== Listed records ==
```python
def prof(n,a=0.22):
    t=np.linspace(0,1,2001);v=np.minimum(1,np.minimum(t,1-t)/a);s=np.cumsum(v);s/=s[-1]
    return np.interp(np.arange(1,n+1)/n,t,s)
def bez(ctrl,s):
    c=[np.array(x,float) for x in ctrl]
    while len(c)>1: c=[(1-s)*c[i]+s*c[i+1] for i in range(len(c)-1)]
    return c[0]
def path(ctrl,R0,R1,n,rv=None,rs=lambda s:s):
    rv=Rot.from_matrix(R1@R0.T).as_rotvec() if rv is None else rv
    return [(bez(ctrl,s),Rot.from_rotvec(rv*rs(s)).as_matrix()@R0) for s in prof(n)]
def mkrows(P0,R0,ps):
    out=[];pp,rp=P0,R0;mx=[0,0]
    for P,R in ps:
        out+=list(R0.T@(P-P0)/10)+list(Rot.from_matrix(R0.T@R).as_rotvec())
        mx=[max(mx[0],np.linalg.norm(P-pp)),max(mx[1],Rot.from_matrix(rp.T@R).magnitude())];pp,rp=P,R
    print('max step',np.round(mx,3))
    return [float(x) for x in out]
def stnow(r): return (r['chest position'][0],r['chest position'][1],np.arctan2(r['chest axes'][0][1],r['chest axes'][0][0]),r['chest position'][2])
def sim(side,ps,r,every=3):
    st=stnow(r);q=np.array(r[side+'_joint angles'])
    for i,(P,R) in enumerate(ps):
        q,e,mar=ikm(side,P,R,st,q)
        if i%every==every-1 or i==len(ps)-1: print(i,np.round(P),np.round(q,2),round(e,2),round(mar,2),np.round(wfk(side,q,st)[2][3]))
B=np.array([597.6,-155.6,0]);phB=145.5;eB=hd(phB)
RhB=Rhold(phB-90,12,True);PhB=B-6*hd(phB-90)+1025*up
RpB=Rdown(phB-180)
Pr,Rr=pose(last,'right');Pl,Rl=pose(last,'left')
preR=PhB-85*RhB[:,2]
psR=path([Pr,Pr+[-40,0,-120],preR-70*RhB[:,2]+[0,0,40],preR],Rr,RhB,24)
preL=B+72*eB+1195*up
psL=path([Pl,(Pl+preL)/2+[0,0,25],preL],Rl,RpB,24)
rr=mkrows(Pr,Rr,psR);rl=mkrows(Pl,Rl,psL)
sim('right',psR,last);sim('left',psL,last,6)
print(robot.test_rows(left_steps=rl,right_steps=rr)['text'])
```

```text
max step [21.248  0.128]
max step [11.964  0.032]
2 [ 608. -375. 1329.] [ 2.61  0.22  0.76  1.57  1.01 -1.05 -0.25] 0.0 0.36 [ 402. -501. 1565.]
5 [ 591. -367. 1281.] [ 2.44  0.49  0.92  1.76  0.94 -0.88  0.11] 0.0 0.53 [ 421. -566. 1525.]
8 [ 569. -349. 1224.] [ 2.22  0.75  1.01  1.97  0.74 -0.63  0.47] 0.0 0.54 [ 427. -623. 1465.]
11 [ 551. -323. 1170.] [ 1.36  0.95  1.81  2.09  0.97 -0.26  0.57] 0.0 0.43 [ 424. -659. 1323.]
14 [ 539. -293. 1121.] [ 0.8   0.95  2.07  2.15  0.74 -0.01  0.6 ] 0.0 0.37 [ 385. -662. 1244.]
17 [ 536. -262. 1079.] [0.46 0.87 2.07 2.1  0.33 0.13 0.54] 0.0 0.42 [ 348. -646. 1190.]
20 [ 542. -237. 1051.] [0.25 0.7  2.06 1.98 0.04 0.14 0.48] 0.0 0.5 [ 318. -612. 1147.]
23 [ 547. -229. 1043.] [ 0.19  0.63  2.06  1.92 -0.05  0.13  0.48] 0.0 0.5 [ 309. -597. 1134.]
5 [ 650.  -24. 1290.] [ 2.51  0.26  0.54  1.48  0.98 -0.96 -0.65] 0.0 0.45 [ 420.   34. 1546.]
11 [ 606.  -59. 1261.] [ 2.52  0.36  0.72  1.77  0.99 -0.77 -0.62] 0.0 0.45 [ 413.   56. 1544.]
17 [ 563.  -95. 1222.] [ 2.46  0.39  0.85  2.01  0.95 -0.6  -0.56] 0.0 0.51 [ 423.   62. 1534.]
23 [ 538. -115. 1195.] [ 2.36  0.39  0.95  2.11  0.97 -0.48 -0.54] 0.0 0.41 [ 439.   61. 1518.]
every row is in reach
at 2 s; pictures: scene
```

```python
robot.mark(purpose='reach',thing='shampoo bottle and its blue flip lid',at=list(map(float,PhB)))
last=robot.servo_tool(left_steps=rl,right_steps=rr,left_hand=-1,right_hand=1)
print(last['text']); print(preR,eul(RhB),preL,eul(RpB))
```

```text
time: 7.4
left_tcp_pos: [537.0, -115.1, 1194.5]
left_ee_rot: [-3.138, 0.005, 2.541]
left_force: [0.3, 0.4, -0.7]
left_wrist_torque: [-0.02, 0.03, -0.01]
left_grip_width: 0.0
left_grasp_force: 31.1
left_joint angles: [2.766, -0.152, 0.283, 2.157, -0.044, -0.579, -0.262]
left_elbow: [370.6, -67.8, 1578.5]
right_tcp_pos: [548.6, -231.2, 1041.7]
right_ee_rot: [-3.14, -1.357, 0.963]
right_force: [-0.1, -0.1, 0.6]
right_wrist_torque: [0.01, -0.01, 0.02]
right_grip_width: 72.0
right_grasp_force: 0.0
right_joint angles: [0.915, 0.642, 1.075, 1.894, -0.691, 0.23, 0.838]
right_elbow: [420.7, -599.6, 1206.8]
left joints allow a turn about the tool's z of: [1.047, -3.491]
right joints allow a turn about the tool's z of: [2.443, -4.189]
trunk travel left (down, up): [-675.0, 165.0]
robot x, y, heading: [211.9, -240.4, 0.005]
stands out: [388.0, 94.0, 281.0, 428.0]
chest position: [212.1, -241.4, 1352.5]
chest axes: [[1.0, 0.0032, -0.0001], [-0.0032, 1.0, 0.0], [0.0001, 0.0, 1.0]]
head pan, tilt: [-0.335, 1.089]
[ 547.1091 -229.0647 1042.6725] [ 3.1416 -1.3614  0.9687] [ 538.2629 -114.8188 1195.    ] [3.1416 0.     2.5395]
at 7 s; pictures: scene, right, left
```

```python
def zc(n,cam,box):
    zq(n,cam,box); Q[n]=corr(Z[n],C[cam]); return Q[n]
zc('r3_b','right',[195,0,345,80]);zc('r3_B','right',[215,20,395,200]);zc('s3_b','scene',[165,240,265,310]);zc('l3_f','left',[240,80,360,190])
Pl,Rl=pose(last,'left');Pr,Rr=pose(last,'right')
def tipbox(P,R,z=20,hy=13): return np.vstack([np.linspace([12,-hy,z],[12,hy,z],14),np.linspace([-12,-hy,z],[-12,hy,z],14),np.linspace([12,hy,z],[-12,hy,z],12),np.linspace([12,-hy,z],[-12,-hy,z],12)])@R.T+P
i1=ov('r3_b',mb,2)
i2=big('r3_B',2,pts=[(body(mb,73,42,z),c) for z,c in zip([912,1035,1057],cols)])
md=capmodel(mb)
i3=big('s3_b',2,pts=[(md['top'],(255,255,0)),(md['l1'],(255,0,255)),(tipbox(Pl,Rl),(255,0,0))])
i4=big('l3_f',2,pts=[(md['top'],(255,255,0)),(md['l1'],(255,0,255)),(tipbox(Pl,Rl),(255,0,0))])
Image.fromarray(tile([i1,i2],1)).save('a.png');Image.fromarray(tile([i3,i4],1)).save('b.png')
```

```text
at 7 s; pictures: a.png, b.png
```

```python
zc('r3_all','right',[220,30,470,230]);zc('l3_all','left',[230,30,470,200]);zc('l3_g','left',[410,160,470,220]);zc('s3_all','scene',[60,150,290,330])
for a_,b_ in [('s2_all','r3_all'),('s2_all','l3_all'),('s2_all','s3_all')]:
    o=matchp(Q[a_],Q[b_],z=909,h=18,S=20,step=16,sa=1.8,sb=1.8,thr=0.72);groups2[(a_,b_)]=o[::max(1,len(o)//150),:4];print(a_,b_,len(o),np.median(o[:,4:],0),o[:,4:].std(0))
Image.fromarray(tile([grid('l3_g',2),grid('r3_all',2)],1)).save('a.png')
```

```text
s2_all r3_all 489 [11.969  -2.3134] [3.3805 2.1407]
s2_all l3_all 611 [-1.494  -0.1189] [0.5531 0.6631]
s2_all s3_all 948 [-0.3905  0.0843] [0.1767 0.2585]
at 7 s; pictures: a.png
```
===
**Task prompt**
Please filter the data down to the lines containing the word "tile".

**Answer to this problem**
Image.fromarray(tile([i1,i2],1)).save('a.png');Image.fromarray(tile([i3,i4],1)).save('b.png')
Image.fromarray(tile([grid('l3_g',2),grid('r3_all',2)],1)).save('a.png')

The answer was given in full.